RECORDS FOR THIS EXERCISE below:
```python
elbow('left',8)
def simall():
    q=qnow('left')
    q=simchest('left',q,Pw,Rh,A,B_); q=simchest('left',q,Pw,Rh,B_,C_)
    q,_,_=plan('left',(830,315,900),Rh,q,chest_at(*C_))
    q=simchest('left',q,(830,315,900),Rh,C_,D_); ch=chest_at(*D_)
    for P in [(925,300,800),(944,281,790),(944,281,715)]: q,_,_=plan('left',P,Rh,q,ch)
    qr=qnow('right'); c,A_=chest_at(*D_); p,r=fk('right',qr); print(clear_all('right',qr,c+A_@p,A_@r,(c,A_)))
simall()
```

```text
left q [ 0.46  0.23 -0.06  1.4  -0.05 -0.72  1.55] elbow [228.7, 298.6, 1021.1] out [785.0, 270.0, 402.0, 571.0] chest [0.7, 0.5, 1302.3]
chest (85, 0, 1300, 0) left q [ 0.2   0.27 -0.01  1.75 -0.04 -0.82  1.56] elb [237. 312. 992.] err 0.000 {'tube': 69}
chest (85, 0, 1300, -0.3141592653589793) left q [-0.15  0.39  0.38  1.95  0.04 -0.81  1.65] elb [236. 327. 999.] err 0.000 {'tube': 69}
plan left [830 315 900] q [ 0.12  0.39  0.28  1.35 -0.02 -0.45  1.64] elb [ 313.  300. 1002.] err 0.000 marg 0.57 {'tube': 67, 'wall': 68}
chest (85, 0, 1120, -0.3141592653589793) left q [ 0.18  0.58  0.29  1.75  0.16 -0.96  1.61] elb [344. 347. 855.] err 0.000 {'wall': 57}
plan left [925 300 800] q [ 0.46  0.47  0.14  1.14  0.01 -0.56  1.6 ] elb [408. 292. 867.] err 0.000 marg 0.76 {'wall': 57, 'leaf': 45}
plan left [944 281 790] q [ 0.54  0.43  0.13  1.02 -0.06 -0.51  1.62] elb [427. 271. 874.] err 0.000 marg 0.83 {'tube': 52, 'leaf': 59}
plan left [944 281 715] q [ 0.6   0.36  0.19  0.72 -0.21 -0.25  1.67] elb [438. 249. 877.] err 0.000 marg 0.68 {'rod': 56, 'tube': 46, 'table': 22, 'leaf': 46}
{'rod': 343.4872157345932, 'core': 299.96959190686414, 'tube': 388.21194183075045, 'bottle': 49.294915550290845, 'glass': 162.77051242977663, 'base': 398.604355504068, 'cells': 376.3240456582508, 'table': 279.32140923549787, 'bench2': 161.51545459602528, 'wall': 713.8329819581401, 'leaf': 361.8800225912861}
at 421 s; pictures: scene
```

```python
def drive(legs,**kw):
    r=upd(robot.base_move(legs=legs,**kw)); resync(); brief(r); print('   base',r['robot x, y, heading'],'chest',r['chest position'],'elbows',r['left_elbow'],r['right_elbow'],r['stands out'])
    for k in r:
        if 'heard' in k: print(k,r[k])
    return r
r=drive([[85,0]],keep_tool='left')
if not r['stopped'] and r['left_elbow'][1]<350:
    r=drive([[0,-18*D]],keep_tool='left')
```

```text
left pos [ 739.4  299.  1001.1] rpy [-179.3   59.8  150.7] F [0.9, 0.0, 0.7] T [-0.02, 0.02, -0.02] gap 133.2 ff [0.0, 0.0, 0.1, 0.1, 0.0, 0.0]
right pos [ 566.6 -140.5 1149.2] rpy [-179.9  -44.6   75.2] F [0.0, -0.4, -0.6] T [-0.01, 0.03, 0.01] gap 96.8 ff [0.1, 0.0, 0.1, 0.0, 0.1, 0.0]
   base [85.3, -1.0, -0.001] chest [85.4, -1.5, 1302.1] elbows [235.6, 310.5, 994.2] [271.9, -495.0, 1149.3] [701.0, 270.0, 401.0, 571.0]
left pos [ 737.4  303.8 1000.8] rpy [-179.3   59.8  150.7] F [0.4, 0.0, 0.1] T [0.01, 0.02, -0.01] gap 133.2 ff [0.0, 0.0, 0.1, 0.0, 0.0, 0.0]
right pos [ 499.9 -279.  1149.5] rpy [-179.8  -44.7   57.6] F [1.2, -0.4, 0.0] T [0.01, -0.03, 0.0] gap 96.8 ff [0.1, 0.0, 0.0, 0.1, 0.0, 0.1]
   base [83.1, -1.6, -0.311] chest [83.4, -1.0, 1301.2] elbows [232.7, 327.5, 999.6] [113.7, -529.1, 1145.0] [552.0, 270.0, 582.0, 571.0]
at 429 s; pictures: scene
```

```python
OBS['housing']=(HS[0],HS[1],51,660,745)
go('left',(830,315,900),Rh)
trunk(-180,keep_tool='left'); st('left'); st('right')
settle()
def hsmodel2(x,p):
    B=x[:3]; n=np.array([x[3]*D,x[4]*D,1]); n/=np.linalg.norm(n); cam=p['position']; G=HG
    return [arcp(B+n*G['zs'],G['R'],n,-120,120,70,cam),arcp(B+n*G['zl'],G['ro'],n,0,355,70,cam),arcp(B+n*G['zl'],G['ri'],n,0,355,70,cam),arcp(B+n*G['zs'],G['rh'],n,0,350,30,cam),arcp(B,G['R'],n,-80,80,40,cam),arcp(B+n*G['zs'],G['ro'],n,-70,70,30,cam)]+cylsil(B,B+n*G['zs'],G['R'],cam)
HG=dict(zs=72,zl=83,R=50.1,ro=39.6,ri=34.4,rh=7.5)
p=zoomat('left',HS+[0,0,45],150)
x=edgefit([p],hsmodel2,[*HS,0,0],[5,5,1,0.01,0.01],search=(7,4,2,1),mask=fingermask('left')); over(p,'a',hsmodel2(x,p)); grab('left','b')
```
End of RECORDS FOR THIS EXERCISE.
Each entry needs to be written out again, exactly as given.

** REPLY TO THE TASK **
```python
elbow('left',8)
def simall():
    q=qnow('left')
    q=simchest('left',q,Pw,Rh,A,B_); q=simchest('left',q,Pw,Rh,B_,C_)
    q,_,_=plan('left',(830,315,900),Rh,q,chest_at(*C_))
    q=simchest('left',q,(830,315,900),Rh,C_,D_); ch=chest_at(*D_)
    for P in [(925,300,800),(944,281,790),(944,281,715)]: q,_,_=plan('left',P,Rh,q,ch)
    qr=qnow('right'); c,A_=chest_at(*D_); p,r=fk('right',qr); print(clear_all('right',qr,c+A_@p,A_@r,(c,A_)))
simall()
```

```text
left q [ 0.46  0.23 -0.06  1.4  -0.05 -0.72  1.55] elbow [228.7, 298.6, 1021.1] out [785.0, 270.0, 402.0, 571.0] chest [0.7, 0.5, 1302.3]
chest (85, 0, 1300, 0) left q [ 0.2   0.27 -0.01  1.75 -0.04 -0.82  1.56] elb [237. 312. 992.] err 0.000 {'tube': 69}
chest (85, 0, 1300, -0.3141592653589793) left q [-0.15  0.39  0.38  1.95  0.04 -0.81  1.65] elb [236. 327. 999.] err 0.000 {'tube': 69}
plan left [830 315 900] q [ 0.12  0.39  0.28  1.35 -0.02 -0.45  1.64] elb [ 313.  300. 1002.] err 0.000 marg 0.57 {'tube': 67, 'wall': 68}
chest (85, 0, 1120, -0.3141592653589793) left q [ 0.18  0.58  0.29  1.75  0.16 -0.96  1.61] elb [344. 347. 855.] err 0.000 {'wall': 57}
plan left [925 300 800] q [ 0.46  0.47  0.14  1.14  0.01 -0.56  1.6 ] elb [408. 292. 867.] err 0.000 marg 0.76 {'wall': 57, 'leaf': 45}
plan left [944 281 790] q [ 0.54  0.43  0.13  1.02 -0.06 -0.51  1.62] elb [427. 271. 874.] err 0.000 marg 0.83 {'tube': 52, 'leaf': 59}
plan left [944 281 715] q [ 0.6   0.36  0.19  0.72 -0.21 -0.25  1.67] elb [438. 249. 877.] err 0.000 marg 0.68 {'rod': 56, 'tube': 46, 'table': 22, 'leaf': 46}
{'rod': 343.4872157345932, 'core': 299.96959190686414, 'tube': 388.21194183075045, 'bottle': 49.294915550290845, 'glass': 162.77051242977663, 'base': 398.604355504068, 'cells': 376.3240456582508, 'table': 279.32140923549787, 'bench2': 161.51545459602528, 'wall': 713.8329819581401, 'leaf': 361.8800225912861}
at 421 s; pictures: scene
```

```python
def drive(legs,**kw):
    r=upd(robot.base_move(legs=legs,**kw)); resync(); brief(r); print('   base',r['robot x, y, heading'],'chest',r['chest position'],'elbows',r['left_elbow'],r['right_elbow'],r['stands out'])
    for k in r:
        if 'heard' in k: print(k,r[k])
    return r
r=drive([[85,0]],keep_tool='left')
if not r['stopped'] and r['left_elbow'][1]<350:
    r=drive([[0,-18*D]],keep_tool='left')
```

```text
left pos [ 739.4  299.  1001.1] rpy [-179.3   59.8  150.7] F [0.9, 0.0, 0.7] T [-0.02, 0.02, -0.02] gap 133.2 ff [0.0, 0.0, 0.1, 0.1, 0.0, 0.0]
right pos [ 566.6 -140.5 1149.2] rpy [-179.9  -44.6   75.2] F [0.0, -0.4, -0.6] T [-0.01, 0.03, 0.01] gap 96.8 ff [0.1, 0.0, 0.1, 0.0, 0.1, 0.0]
   base [85.3, -1.0, -0.001] chest [85.4, -1.5, 1302.1] elbows [235.6, 310.5, 994.2] [271.9, -495.0, 1149.3] [701.0, 270.0, 401.0, 571.0]
left pos [ 737.4  303.8 1000.8] rpy [-179.3   59.8  150.7] F [0.4, 0.0, 0.1] T [0.01, 0.02, -0.01] gap 133.2 ff [0.0, 0.0, 0.1, 0.0, 0.0, 0.0]
right pos [ 499.9 -279.  1149.5] rpy [-179.8  -44.7   57.6] F [1.2, -0.4, 0.0] T [0.01, -0.03, 0.0] gap 96.8 ff [0.1, 0.0, 0.0, 0.1, 0.0, 0.1]
   base [83.1, -1.6, -0.311] chest [83.4, -1.0, 1301.2] elbows [232.7, 327.5, 999.6] [113.7, -529.1, 1145.0] [552.0, 270.0, 582.0, 571.0]
at 429 s; pictures: scene
```

```python
OBS['housing']=(HS[0],HS[1],51,660,745)
go('left',(830,315,900),Rh)
trunk(-180,keep_tool='left'); st('left'); st('right')
settle()
def hsmodel2(x,p):
    B=x[:3]; n=np.array([x[3]*D,x[4]*D,1]); n/=np.linalg.norm(n); cam=p['position']; G=HG
    return [arcp(B+n*G['zs'],G['R'],n,-120,120,70,cam),arcp(B+n*G['zl'],G['ro'],n,0,355,70,cam),arcp(B+n*G['zl'],G['ri'],n,0,355,70,cam),arcp(B+n*G['zs'],G['rh'],n,0,350,30,cam),arcp(B,G['R'],n,-80,80,40,cam),arcp(B+n*G['zs'],G['ro'],n,-70,70,30,cam)]+cylsil(B,B+n*G['zs'],G['R'],cam)
HG=dict(zs=72,zl=83,R=50.1,ro=39.6,ri=34.4,rh=7.5)
p=zoomat('left',HS+[0,0,45],150)
x=edgefit([p],hsmodel2,[*HS,0,0],[5,5,1,0.01,0.01],search=(7,4,2,1),mask=fingermask('left')); over(p,'a',hsmodel2(x,p)); grab('left','b')
```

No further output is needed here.